Why Africa's mid-market hotel sector is enjoying a boost
The surge in travellers arriving in Africa has brought an unexpected boost to middle market hotels, according to a report published yesterday, with mid-scale lodges and serviced apartments two of the sectors enjoying a surge.
The report published yesterday on www.hotelmanagement.net says: “The growing trend is spreading across the continent’s city centres, including Lagos, Nairobi and Johannesburg.”
“The hotel market in Sub-Saharan Africa has evolved in the last decade with many global operators opening quality hotels in key markets like South Africa, Mauritius and Kenya,” Xander Nijnens, EVP, hotels & hospitality group Sub-Saharan Africa, JLL, said in a statement.
With a more than 70-percent occupancy this year across the region, Africa’s current hotel stock has been growing thanks to increased investment. West Africa, in particular, has seen an 8 per cent rise each year in room supply over the last 10 years.
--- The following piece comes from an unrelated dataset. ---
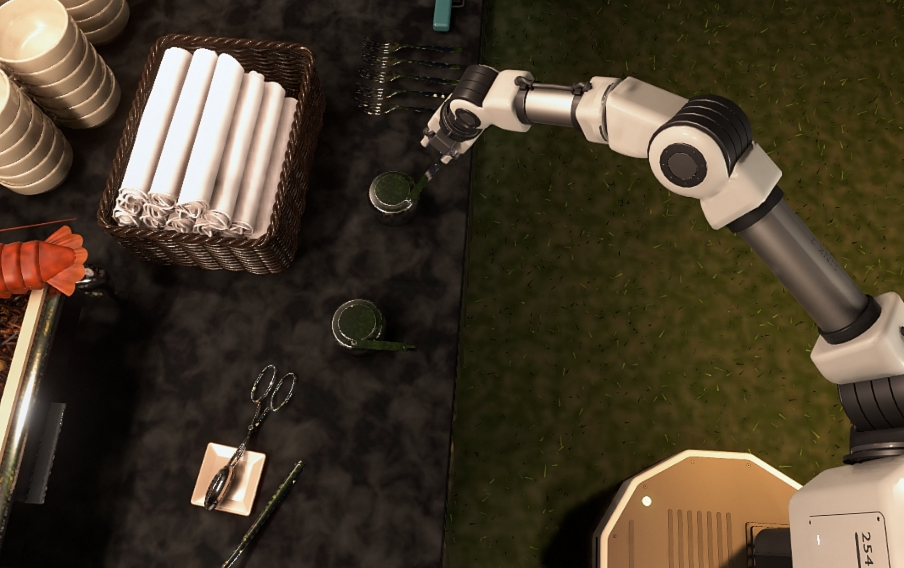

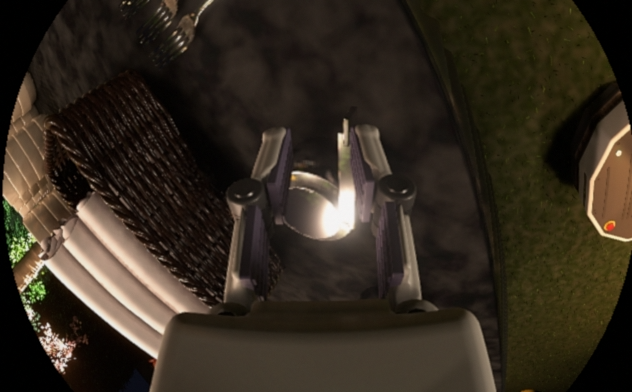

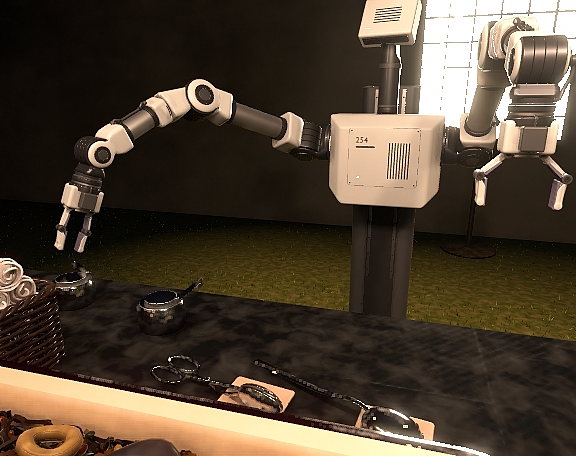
And there was some suggestion that while luxury four and five-star hotels have increased, now investors are turning their attention to mid-scale market development opportunities.
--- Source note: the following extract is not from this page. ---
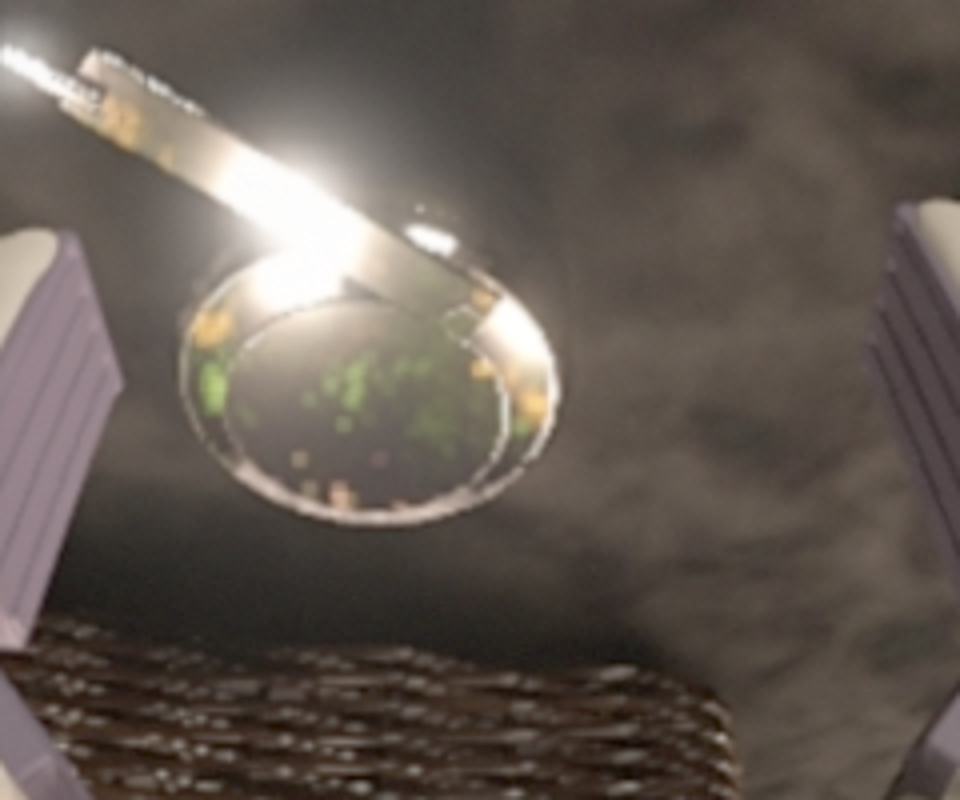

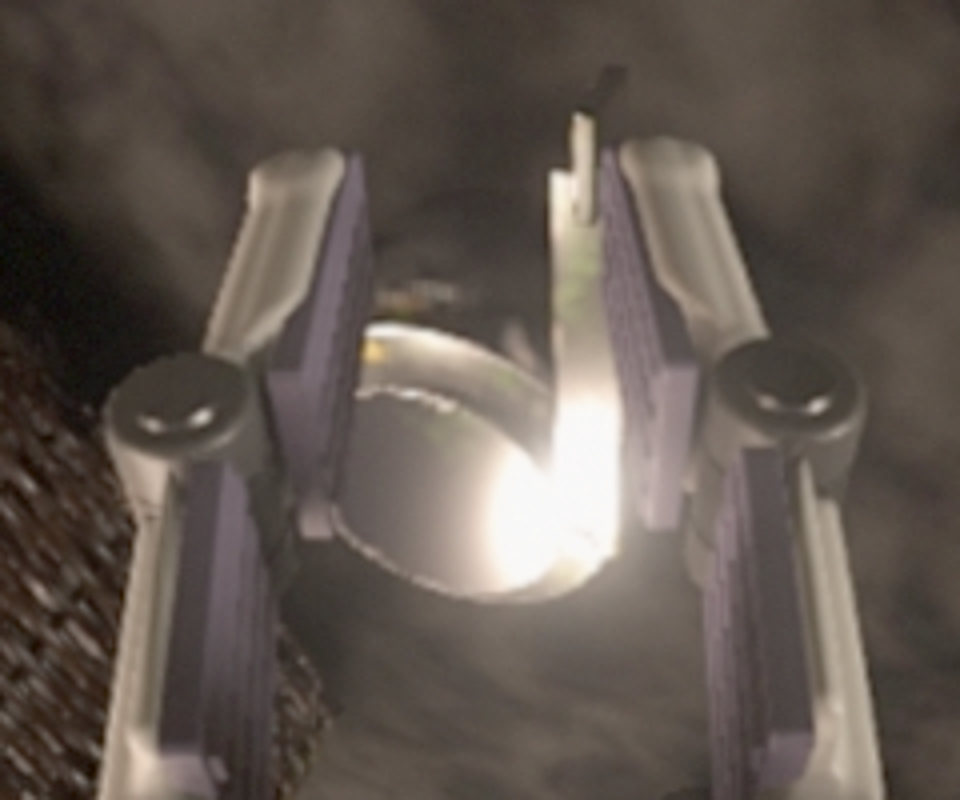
“We are already seeing much more regional corporate travel, which was previously met by informal accommodation–guesthouses, lodges, for example,” Nijnens said. “Now, these travelers are looking for the quality and reliability that the branded mid-market and budget sectors can offer.”
In response, hotel operators are expanding their mid-market footprint. Regional operator Onomo has an inventory of three-star hotels across West Africa and South Africa. However, the company has set plans to step into the East African market with its mid-scale brand. City Lodge, another Africa-based regional operator, started its expansion throughout the region years ago. Smaller regional brands Urban and City Blue have been setting up their own expansion plans, as well.
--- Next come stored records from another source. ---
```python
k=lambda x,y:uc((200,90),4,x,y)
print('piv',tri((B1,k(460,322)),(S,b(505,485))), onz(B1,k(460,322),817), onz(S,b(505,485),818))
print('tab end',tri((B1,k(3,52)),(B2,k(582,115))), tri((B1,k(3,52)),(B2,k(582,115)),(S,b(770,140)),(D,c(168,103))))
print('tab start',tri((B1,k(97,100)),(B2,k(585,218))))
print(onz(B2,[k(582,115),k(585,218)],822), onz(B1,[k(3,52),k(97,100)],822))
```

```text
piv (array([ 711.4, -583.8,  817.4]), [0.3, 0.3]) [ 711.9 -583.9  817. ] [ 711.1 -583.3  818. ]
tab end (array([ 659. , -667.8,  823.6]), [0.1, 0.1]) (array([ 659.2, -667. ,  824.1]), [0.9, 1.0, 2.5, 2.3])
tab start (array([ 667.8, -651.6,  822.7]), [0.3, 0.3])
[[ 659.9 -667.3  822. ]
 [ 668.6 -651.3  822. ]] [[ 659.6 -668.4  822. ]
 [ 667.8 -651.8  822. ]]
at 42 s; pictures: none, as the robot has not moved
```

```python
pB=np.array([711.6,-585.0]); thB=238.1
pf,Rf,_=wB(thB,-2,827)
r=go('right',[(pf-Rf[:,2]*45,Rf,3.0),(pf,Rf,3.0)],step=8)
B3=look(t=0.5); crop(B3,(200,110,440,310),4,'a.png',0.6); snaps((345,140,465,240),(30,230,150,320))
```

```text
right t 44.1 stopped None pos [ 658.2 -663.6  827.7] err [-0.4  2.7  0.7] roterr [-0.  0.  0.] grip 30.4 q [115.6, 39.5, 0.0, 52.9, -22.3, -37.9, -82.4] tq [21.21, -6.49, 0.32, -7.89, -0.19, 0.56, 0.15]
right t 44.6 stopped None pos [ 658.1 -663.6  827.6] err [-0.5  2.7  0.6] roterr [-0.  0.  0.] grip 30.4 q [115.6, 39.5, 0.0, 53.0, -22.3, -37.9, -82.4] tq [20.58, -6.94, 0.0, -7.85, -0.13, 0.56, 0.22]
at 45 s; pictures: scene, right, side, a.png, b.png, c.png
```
Meanwhile, global hotel operator Carlson Rezidor Hotel Group has four upper mid-market hotels in the pipeline for Kenya set to open over the next three years. Marriott International signed seven new hotels in East Africa and West Africa. Hilton also has its hotels planned for the region opening within the next five years after a renovation and rebranding.
“Much of the future branded pipeline will be driven by the operators’ mid-market brands. In the long-term, the bulk of hotel demand for these hotels is projected to come from domestic and regional travelers,” Nijnens said.
Africa’s hotel industry continues to face impeding obstacles despite its rapid growth. Regional markets have been coming up against ineffective debt funding and excessive development and land costs, on top of extended development approval processes and construction periods, pushing completion times back by three and five years.